Als schwärmerisch gilt Schumann bis dato, insoweit sein Schaffen für viele - jenseits der doch eigentlich recht klassiknah komponierenden Schubert und Mendelssohn und diesseits der schon recht "modernen" Brahms und Wagner - eine Art Kernpunkt und Normort deutscher romantischer Musik bezeichnet. Wie wenig ihm ein musikalisch durchaus wirksamer Sinn für Schwärmerei den Kopf vernebelte - Romantiker stellt man sich ja unpolitisch oder zumindest spezialisiert auf Ritter, Tod und Feen vor -, erhellt sich schon aus seiner realistischen Einschätzung der Rolle von Burschenschaften und Kleinbürgern in den deutschen 1848er Jahren ("Duelle sind meistenteils Schissproben, keine Muthproben; wer sich dem Duelle entgegenstellt, hat mehr Courage"). Franz Liszt, als er zu einem Konzert in Leipzig weilte und dort im Parkett "Toiletten und Gräfinnen und Prinzessinnen" vermisste, beschied der damalige Leipziger Schumann, ganz unschwärmerisch, politisch, selbstbewusst: "Wir hätten auch unsere Aristokratie, nämlich 150 Buchhandlungen, 50 Buchdruckereien und er solle sich nur in Acht nehmen."

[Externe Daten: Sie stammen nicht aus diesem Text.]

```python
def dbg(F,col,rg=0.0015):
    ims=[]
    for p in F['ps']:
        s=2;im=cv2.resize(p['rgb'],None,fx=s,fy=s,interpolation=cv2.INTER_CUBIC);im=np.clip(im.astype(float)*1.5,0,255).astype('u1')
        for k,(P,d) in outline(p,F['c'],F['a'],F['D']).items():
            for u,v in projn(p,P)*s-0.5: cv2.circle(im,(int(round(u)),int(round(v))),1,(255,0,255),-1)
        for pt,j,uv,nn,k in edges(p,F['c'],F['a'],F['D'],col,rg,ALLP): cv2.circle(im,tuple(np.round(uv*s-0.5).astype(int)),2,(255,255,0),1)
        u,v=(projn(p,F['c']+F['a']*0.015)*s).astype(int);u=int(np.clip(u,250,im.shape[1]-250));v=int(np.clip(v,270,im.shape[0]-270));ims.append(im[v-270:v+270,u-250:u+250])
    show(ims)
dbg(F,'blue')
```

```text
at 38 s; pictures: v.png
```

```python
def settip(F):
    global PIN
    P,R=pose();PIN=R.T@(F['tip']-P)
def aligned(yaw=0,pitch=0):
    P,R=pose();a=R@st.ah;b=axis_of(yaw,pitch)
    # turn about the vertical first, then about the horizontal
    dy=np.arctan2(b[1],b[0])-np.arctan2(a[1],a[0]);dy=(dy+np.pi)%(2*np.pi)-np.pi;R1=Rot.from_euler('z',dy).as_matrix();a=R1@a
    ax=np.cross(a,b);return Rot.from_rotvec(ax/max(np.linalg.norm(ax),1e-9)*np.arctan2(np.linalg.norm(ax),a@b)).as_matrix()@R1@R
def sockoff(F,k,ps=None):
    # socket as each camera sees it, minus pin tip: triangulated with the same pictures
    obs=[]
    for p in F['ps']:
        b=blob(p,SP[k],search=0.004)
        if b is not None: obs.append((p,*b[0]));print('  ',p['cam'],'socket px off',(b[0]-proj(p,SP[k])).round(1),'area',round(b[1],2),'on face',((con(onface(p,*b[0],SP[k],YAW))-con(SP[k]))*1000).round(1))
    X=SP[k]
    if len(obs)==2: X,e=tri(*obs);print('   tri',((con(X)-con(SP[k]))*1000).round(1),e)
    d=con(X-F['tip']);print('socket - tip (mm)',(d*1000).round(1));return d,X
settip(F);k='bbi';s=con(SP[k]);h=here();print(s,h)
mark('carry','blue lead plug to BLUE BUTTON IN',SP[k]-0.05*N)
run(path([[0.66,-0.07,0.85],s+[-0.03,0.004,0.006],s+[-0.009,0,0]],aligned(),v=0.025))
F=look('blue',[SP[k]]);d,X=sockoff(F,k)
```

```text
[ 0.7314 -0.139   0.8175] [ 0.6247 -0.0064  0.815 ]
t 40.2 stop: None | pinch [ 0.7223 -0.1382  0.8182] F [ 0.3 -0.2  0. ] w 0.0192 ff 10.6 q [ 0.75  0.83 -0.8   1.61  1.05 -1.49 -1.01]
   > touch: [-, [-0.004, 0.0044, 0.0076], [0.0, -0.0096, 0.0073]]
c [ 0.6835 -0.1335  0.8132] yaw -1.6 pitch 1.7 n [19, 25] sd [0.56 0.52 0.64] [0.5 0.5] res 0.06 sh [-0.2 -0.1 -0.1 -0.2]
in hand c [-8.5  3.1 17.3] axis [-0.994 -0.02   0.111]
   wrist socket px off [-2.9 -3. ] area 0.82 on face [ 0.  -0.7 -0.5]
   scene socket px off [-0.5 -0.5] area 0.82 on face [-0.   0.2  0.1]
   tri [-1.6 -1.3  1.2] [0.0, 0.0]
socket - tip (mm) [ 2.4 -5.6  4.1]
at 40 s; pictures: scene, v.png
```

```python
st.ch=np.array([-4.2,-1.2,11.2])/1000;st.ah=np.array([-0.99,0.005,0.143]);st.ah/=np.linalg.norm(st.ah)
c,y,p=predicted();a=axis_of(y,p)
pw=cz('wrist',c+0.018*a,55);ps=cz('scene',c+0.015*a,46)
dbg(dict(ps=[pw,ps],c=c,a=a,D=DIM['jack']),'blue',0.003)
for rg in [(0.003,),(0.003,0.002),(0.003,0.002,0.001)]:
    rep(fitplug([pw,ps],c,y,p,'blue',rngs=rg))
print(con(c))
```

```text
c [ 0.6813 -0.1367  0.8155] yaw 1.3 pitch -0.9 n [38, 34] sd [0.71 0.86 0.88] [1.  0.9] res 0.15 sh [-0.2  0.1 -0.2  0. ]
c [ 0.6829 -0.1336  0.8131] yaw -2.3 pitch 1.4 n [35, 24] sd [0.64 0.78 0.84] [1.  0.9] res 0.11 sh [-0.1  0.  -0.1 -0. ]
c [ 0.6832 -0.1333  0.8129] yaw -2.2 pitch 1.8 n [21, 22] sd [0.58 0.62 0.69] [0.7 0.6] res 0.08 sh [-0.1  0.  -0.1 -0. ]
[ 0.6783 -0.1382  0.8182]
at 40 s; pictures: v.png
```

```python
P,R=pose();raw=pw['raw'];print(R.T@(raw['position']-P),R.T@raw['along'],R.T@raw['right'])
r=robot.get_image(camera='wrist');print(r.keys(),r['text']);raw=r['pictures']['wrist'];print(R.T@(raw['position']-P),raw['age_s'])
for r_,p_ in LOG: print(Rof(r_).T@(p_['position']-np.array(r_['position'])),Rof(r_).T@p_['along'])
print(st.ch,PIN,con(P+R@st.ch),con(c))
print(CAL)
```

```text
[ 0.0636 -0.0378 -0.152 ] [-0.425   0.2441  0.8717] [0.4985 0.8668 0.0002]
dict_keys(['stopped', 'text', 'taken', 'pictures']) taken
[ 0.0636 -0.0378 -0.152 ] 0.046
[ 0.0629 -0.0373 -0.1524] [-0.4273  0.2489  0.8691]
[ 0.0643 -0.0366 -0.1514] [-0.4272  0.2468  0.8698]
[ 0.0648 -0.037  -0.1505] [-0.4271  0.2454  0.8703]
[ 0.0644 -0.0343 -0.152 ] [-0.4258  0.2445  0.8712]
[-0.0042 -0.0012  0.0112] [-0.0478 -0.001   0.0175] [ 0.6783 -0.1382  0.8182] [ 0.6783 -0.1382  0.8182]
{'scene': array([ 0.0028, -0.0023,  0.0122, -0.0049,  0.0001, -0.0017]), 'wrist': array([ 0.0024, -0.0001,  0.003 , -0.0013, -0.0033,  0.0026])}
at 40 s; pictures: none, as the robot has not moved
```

Da der Tonsetzer indes klar erkannte, dass mit den diversen "Demokraten" seiner Zeit - darin der unseren erstaunlich nah - nicht viel zu gewinnen war, bestand die Speerspitze der schumannschen Revolution erklärtermaßen aus schlagenden Akkordkombinationen und überwältigenden Melodien. Entgegen seinem heutigen Ruf als empfindsam überschwänglicher Liederkönig (Dichterliebe, Liederkreis) galt Schumann, der freilich zunächst mit Kompositionen für Soloklavier hervor trat, den Zeitgenossen als schwergängiger Avantgardist. Liszt verehrte Schumanns Musik auch noch, als beide verschiedenen Parteien im Musikerkrieg angehörten, der in der zweiten Hälfte des 19. Jahrhunderts zwischen Brahmsianern und "Neudeutschen" tobte. Obwohl Liszt der Liebling des Publikums war, stieß er, als er 1840 Schumanns Carnaval in ein Tourneeprogramm aufnahm, in Mailand, Wien und selbst in Leipzig auf den Unmut des Publikums.

Heute darum kaum nachzuvollziehen: Dass ein Stück wie Schumanns Sinfonische Etüden op. 13, im selben Zeitraum 1834/35 komponiert wie Carnaval, damals dito mit einem Publikum zu rechnen hatte, das dem Heutigen in seiner Neigung zu Ignoranz und Bequemlichkeit gegen Unübliches und Neuartiges so fatal ähnelt.

Die Sinfonischen Etüden haben alles, was Klavierfreundinnen und -freunde begeistern kann: Ein ausgiebig melancholisches Thema aus zunächst einer Quart und zwei Terzen abwärts; eingängig genug, einen Meister wie Schumann zu einer Glanzreihe von Schein-, Fast- und Vollvariationen anzuregen von absolut Diabelli-variationalem Witz plus beethovenscher Kraft und gelegentlich noch chopinisquer Nocturne-Finsternis. Vor allem aber von einer Bravour und Intelligenz und Brillanz, die nur einigermaßen bewältigt, wer seine Finger vergessen kann, weil sie ohnehin präzis und gedankenvoll-unbewusst machen, was der Kopf fühlt und das Herz denkt.

Eine Sache für den weltbesten der Pianisten, Mikhail Pletnjev, wenn man denn so pauschal für alle Art Repertoire einen an die Spitze setzen will. Er macht etwas aus seiner mechanischen, virtuosen, materiellen Vollkommenheit: Das Beste, nämlich Kunst, bei der der Hochgenuss am Wie nicht das noch größere Vergnügen daran verstellt, sondern vermittelt und verstärkt, was hier gemeint ist und Gestalt und Empfindung geworden an Momenten aus dem großen Strom des Lebens (Fantasie op. 17 + Bunte Blätter op. 99 + Arabeske op. 18; DGG/Universal 474813).